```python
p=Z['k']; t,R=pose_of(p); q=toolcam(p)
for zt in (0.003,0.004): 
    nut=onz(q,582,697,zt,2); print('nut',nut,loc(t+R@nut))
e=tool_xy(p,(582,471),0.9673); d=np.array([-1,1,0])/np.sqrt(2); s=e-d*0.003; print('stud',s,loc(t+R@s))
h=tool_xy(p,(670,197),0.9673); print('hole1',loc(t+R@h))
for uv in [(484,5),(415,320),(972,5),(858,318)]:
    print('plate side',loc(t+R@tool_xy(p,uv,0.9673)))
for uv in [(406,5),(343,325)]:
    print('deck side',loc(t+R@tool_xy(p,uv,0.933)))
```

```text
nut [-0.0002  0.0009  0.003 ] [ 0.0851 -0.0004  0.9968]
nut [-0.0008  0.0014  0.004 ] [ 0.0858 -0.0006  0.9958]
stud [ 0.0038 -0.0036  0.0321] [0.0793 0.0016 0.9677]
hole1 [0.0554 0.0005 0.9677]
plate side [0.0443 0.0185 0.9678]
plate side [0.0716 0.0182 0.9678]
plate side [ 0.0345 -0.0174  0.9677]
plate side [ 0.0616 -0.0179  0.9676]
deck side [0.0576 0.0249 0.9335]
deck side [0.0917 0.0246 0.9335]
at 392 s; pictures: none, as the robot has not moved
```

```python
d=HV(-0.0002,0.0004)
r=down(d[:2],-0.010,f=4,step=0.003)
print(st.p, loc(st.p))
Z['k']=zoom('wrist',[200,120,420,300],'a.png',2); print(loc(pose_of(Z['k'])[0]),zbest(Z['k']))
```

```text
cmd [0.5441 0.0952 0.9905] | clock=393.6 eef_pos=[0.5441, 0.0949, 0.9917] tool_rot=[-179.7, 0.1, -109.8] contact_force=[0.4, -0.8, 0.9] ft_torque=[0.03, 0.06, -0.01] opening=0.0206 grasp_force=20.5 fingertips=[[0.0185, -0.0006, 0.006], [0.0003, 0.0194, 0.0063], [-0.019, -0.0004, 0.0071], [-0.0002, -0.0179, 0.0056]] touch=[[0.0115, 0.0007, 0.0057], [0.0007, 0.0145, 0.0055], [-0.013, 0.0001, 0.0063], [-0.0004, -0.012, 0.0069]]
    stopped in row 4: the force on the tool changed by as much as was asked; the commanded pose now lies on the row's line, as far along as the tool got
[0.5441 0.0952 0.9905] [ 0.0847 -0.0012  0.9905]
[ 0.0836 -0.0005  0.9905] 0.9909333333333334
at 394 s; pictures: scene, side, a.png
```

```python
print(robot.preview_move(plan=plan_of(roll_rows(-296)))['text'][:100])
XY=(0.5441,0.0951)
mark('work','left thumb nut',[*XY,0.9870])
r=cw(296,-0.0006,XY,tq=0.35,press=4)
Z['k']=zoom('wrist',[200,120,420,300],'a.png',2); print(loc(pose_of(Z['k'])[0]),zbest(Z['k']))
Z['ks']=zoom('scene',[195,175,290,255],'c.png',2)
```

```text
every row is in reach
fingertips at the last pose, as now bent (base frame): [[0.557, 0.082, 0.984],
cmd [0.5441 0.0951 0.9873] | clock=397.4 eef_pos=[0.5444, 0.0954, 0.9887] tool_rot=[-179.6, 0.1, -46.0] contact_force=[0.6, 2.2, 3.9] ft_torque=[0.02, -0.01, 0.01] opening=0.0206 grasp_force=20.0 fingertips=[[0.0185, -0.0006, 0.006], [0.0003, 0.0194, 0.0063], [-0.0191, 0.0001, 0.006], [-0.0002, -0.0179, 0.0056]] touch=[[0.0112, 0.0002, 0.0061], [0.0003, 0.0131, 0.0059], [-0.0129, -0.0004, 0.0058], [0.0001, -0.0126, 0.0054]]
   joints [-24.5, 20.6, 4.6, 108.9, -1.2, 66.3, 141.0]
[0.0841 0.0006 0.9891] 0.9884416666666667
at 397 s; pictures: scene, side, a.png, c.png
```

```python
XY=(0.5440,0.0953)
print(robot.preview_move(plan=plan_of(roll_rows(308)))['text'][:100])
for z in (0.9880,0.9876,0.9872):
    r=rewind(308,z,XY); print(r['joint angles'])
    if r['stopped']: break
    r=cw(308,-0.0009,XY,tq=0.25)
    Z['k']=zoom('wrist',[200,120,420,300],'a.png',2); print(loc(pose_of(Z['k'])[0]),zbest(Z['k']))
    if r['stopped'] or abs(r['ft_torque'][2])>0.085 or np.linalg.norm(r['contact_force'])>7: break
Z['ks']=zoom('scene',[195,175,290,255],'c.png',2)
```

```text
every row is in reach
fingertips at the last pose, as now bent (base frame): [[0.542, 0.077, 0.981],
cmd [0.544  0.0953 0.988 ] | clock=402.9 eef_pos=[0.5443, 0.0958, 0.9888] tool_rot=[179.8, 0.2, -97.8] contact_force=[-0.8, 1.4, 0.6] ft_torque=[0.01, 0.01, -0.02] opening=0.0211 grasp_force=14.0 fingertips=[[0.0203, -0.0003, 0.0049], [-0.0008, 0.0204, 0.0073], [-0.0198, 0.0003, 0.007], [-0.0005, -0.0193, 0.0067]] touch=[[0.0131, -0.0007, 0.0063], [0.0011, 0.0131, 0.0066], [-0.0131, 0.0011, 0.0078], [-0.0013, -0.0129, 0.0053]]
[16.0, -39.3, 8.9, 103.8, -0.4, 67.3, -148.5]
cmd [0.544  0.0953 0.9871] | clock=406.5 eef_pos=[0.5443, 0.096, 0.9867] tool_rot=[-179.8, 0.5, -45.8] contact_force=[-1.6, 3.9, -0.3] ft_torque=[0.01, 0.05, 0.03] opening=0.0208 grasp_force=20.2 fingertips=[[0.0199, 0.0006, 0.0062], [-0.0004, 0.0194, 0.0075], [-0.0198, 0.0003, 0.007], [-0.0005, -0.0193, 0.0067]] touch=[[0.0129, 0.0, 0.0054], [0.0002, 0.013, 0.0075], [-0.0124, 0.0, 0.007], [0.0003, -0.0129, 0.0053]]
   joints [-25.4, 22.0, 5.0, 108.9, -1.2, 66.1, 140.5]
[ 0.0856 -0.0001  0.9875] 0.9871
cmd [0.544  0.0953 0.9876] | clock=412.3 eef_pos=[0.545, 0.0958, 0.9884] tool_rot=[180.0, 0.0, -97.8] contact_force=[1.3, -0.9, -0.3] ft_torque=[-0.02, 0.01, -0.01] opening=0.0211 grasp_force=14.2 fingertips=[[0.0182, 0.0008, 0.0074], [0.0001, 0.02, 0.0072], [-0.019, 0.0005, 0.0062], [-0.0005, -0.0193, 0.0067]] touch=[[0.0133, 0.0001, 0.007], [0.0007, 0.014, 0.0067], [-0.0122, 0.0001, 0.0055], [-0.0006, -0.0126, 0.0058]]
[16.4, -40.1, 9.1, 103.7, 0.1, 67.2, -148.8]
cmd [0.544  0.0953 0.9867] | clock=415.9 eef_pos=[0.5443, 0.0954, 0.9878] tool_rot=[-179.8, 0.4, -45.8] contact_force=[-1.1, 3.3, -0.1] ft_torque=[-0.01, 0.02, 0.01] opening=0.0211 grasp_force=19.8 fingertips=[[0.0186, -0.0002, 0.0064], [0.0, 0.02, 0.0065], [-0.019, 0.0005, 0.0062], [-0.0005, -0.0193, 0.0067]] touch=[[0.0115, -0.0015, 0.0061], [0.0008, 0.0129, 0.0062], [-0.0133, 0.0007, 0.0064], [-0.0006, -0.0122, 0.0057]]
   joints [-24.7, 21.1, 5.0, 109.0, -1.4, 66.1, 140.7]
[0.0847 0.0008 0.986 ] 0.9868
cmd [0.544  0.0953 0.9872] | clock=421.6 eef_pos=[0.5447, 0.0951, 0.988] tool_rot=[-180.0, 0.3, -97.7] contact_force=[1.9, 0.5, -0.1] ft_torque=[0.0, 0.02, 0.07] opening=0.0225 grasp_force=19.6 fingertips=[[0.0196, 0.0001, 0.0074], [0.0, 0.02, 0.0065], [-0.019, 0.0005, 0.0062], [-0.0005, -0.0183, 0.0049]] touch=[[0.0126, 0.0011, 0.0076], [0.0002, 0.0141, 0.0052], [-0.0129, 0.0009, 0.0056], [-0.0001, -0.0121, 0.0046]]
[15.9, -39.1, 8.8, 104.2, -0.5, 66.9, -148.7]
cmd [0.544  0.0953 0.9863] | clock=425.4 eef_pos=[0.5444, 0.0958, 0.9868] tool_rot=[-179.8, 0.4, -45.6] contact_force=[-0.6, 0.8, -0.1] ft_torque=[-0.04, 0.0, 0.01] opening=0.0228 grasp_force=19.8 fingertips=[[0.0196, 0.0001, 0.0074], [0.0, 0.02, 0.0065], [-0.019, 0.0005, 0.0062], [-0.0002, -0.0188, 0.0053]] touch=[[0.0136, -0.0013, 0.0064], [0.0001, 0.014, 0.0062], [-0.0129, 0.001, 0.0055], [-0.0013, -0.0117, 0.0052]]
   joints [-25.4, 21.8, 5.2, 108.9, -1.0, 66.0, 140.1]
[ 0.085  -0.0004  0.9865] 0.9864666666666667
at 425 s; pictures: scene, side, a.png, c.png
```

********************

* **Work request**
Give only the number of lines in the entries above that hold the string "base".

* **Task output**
2